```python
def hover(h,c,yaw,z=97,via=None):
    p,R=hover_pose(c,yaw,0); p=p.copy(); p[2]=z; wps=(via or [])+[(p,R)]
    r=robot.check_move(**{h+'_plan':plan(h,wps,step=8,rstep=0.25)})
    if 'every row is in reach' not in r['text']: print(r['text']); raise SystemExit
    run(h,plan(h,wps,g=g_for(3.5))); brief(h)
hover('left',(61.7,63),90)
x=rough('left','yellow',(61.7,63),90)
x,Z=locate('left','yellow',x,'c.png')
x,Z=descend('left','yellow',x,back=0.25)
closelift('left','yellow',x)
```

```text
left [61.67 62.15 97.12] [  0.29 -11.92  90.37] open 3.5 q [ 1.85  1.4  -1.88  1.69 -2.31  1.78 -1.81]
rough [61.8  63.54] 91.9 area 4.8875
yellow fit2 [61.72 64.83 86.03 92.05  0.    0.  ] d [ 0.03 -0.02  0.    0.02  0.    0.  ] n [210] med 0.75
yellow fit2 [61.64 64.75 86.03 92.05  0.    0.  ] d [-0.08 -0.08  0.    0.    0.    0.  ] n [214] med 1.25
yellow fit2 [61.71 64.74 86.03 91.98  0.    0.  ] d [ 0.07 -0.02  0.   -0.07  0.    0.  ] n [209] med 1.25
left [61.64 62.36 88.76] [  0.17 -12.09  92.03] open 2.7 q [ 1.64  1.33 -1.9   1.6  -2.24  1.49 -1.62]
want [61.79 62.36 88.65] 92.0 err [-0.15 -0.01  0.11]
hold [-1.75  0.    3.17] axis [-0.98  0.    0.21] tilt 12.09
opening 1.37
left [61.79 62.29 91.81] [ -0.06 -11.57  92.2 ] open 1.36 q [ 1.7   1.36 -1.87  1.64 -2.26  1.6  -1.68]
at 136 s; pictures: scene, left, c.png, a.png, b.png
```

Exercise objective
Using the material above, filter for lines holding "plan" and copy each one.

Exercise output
    r=robot.check_move(**{h+'_plan':plan(h,wps,step=8,rstep=0.25)})
    run(h,plan(h,wps,g=g_for(3.5))); brief(h)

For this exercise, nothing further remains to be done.